Holden's adventures take place in December, starting on "the Saturday of the football game with Saxon Hall" (2). So it's early-to-mid December (Holden says many times that it is "close to Christmas". We don't know the exact date, but that's approximately the time period that his adventures on his own in New York occur.
At the end of the book the time is not specifically noted. We do know, however, that Holden refers to going to another school "next fall" (213), so we can assume that the time that he is in a convalescent hospital (or perhaps a psychiatric ward, as Holden mentions a "psychoanalyst", Ibid) during the following spring or summer. It's possible an entire year has past, but the tone that Holden employs does not imply that that amount of time has elapsed. These are events which have happened in the recent past: within the past few months.
As for his purpose, Holden says at the beginning "If you really want to hear about it...." (1), as if he is talking to someone who does want to know the events that lead up to his illness and (implied) nervous breakdown. We can consider that possibly Holden is talking to a psychotherapist or other kind of doctor. Or, maybe, to a friend, or family member -- but the completeness of the story leads one to think that it is reproduced for analysis, as one might do for a therapist of some kind.

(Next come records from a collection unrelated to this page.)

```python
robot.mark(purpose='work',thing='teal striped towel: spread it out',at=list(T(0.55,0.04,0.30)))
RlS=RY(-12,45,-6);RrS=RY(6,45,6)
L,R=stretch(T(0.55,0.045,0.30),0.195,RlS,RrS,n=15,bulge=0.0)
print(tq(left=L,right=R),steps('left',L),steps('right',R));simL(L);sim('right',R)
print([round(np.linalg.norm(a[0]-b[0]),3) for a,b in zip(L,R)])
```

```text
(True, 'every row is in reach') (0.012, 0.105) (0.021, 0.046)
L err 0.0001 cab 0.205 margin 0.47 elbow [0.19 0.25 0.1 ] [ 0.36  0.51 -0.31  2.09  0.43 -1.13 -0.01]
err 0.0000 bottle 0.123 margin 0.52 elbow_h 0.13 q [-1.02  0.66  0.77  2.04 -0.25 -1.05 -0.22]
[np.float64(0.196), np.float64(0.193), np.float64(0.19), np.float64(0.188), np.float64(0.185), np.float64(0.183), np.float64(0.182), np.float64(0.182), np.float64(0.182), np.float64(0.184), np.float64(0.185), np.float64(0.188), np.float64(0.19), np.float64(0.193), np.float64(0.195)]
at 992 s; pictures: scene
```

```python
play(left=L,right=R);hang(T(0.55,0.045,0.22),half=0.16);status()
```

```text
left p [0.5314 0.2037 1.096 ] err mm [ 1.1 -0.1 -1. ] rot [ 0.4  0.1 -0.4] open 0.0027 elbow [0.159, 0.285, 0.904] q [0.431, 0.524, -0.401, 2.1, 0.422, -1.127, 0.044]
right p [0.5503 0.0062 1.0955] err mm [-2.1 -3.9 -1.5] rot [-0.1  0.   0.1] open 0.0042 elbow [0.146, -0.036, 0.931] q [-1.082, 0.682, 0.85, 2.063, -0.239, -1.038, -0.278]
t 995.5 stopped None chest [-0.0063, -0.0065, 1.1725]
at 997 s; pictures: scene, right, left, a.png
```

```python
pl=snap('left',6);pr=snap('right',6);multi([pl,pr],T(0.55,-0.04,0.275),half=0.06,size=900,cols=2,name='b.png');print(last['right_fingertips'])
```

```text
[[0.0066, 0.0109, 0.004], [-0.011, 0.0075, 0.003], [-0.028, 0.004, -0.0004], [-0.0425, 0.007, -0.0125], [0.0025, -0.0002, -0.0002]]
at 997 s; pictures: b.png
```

Of couse, this is novel and not a transcript of therapy sessions between a patient and his doctor. So the "purpose", which is not stated, is author's views about life and, specifically, the pressures put on adolescents. This has been extensively analyzed in the literature written about this book, and there are many valid interpretations. Holden is a voluble critic of all the institutions, customs, and people of his world -- and critical of himself in addition. He lives some of the things he hates the most, such as being "phony" when he admits that he is "the most terrific liar you saw in your life" (16). Obviously, Holden is deeply conflicted, and, possibly, on the verge of being mentally ill. His critique of the world of his time is one of the outsider, but he is part of the elite world of prep schools and fancy apartment houses and families with live-in maids. He is a profound contradiction, which is perhaps a comment on the world of his time (1940s New York) in itself.